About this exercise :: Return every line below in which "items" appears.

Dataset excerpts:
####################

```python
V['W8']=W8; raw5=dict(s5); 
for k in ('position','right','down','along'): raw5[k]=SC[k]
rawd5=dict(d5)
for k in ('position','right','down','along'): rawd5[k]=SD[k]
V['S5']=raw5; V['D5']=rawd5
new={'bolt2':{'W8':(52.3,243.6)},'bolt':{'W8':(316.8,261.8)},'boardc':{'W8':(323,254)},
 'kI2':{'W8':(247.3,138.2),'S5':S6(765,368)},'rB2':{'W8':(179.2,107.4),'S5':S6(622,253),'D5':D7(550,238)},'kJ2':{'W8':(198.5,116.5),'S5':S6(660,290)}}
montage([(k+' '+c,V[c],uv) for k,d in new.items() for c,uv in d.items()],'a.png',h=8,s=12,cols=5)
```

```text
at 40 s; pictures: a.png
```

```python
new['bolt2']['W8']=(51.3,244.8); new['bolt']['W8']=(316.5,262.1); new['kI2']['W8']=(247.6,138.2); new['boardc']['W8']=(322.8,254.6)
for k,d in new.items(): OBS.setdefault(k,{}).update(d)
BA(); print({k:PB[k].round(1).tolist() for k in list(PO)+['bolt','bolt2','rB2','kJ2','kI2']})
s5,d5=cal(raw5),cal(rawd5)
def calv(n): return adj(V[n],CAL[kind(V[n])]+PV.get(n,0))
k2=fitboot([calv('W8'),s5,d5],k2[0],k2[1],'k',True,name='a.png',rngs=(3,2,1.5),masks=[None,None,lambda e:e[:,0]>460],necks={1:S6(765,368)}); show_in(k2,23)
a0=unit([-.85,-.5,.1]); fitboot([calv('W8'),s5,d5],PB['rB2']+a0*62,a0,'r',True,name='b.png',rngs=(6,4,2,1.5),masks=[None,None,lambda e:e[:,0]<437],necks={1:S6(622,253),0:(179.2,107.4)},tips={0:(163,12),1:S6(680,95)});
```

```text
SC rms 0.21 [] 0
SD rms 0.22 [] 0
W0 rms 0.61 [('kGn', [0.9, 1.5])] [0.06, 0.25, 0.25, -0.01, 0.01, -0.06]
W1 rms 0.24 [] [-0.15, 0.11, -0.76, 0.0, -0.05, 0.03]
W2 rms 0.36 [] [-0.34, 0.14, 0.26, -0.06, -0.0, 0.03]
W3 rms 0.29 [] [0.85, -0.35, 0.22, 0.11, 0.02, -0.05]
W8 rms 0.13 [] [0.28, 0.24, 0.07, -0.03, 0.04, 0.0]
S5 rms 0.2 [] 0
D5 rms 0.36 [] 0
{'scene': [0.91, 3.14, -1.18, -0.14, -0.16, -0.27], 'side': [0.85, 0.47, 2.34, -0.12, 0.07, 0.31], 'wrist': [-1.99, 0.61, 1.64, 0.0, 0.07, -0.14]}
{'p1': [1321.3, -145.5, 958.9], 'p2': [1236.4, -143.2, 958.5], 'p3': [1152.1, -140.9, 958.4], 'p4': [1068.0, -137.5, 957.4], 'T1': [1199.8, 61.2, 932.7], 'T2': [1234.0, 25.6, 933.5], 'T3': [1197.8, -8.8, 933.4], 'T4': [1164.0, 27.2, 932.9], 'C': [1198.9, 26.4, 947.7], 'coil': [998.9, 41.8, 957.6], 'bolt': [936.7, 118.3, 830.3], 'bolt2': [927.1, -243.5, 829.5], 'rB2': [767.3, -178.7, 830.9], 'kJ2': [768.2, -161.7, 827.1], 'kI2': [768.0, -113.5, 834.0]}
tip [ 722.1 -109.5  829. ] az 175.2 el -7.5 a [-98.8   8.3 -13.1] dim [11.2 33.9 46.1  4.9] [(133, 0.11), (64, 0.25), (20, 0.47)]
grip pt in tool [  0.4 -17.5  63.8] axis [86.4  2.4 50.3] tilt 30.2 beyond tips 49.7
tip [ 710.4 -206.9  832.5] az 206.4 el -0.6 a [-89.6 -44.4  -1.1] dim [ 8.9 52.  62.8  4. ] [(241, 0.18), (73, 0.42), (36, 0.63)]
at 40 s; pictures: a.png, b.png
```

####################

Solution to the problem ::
montage([(k+' '+c,V[c],uv) for k,d in new.items() for c,uv in d.items()],'a.png',h=8,s=12,cols=5)
for k,d in new.items(): OBS.setdefault(k,{}).update(d)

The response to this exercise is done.